Goals are your actual goals for your website. For example, you have an ebook and requires your visitor to submit their email address or subscribe to your newsletter before they can download the ebook. You can set up that as your Goal.

Funnels are a series of pages or virtual pages which leads to your Goal.

Home -> Subscription page -> Confirmation link -> Ebook download page

To further your understanding, you can check out this article: The Geek Guide To Understanding Funnels in Google Analytics

Classic GA vs Universal Analytics

Another note to take, there are two types of Google Analytics tracking methods out there. I wasn’t aware of this first and it lead to nothing good so let me at least inform whoever is reading this post if you’re still not aware of it. Most Google Analytics tutorials in existence used the syntax for the Classic Analytics, which is the old one. And the current tracking code on your GA Admin (if you migrated to the new GA) is the new one, Universal analytics. You might not want to interchange the two because they both differ in syntax and functions.

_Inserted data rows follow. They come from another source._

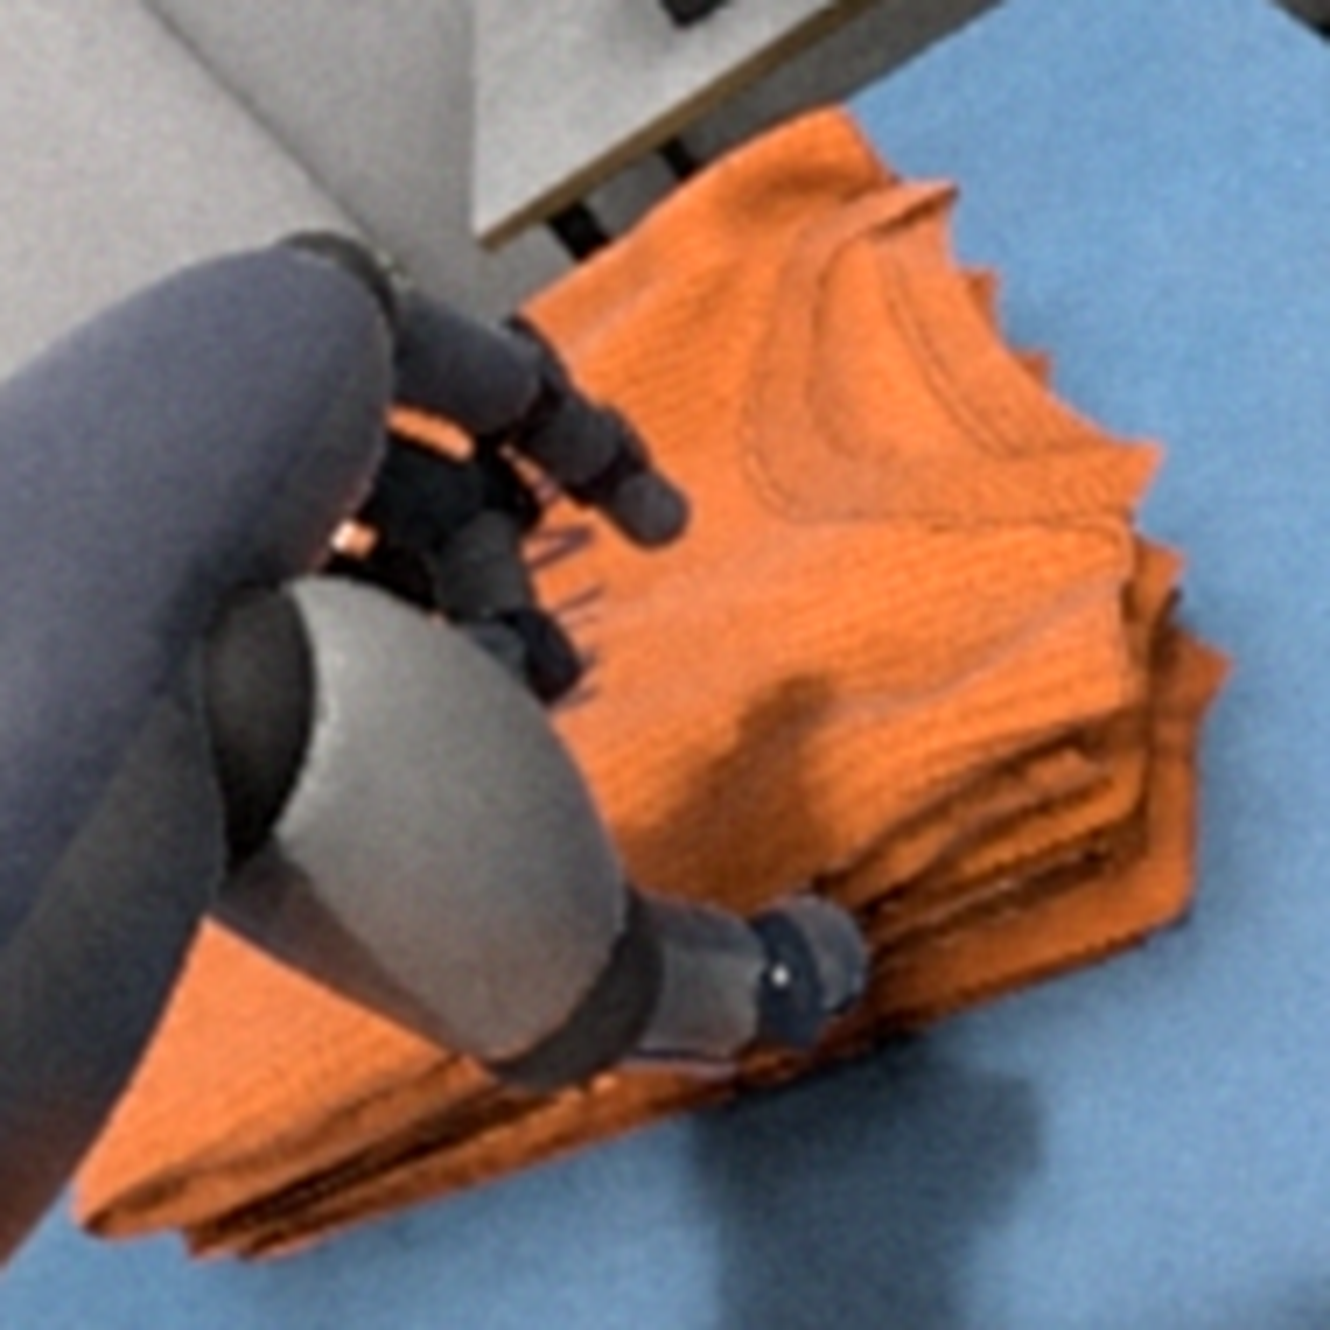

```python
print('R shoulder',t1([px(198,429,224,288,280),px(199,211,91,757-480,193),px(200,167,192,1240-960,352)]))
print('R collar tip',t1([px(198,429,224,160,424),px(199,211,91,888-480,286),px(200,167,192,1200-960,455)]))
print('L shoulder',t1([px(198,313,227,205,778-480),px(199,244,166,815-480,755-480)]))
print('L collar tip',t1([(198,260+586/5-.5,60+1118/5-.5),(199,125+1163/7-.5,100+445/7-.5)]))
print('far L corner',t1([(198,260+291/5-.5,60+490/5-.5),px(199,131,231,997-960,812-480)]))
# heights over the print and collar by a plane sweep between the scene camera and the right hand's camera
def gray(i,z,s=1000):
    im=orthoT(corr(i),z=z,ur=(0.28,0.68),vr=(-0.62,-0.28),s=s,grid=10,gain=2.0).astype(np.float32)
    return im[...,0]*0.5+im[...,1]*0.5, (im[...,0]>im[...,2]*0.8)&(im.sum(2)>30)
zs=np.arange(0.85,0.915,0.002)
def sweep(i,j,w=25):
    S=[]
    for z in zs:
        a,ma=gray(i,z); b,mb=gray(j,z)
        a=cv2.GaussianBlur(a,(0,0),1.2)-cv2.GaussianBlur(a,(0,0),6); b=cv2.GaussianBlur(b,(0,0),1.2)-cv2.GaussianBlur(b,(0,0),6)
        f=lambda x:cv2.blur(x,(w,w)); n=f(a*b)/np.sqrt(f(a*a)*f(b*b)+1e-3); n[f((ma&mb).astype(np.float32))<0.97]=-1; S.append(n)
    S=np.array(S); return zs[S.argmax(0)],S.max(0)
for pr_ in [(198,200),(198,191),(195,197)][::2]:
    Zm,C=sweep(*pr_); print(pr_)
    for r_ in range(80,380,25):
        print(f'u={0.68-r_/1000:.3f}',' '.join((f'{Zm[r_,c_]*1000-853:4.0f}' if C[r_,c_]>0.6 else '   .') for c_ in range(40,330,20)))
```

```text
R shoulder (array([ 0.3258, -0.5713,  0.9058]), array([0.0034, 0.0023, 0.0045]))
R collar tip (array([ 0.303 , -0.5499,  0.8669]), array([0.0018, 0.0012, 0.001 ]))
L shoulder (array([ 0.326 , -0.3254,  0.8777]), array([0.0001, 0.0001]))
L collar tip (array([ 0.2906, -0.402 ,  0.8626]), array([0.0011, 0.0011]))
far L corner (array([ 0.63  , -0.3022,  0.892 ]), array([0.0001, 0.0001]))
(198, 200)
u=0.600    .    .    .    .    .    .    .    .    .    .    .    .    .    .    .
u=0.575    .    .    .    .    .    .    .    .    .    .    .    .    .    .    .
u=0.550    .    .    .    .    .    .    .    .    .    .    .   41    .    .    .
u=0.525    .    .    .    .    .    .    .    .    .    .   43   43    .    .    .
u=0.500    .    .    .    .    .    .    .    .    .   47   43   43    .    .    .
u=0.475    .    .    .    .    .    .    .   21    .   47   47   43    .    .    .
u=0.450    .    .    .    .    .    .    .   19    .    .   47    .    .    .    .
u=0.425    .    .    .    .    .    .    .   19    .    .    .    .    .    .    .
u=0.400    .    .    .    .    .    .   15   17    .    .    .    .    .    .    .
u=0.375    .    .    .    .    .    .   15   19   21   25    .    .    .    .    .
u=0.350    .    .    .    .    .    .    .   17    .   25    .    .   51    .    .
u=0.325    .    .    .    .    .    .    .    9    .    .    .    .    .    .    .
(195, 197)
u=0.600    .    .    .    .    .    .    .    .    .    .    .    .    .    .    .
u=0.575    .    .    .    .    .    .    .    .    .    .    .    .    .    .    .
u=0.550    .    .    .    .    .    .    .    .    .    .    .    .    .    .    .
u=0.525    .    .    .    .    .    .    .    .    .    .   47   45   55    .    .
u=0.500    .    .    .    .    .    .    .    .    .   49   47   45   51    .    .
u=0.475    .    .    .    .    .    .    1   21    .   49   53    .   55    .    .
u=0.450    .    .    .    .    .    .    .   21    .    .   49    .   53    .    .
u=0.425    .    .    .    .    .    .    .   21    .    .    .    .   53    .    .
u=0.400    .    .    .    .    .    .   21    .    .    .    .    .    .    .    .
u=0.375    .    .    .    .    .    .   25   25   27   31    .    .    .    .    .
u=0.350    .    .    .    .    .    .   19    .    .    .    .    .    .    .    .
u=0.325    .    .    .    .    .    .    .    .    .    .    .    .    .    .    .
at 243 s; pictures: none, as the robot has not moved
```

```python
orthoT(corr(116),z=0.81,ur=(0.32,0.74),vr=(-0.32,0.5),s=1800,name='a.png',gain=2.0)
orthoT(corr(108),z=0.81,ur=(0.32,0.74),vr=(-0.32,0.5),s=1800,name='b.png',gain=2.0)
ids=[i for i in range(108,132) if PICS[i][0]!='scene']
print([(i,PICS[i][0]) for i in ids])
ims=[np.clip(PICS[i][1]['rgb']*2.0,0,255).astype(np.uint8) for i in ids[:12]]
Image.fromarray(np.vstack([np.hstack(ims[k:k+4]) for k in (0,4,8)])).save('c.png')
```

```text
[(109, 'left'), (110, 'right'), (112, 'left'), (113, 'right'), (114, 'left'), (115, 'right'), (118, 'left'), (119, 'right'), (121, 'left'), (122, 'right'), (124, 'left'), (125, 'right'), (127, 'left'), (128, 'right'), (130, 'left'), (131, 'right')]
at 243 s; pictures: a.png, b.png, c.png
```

This is what the Classic Analytics tracking code looks like:

var _gaq = _gaq || [];
	_gaq.push(['_setAccount', 'UA-XXXXXXXX-X' ]);
    _gaq.push(['_trackPageview']);

    (function() {
        var ga = document.createElement('script'); ga.type = 'text/javascript'; ga.async = true;
        ga.src = ('https:' == document.location.protocol ? 'https://ssl' : 'http://www') + '.google-analytics.com/ga.js';
        var s = document.getElementsByTagName('script')[0]; s.parentNode.insertBefore(ga, s);
    })();

This is what the Universal Analytics tracking code looks like:

(function(i,s,o,g,r,a,m){i['GoogleAnalyticsObject']=r;i[r]=i[r]||function(){
(i[r].q=i[r].q||[]).push(arguments)},i[r].l=1*new Date();a=s.createElement(o),
m=s.getElementsByTagName(o)[0];a.async=1;a.src=g;m.parentNode.insertBefore(a,m)
})(window,document,'script','//www.google-analytics.com/analytics.js','ga');

ga('create', 'UA-XXXXXXXX-X', 'gianfaye.com');
 	ga('send', 'pageview');

Be careful not to use both tracking codes!

That’s it. I think I summed up everything I need to note for anyone introducing themselves with Google Analytics. If you have additional comments or suggestions you can just hit up the comment box below.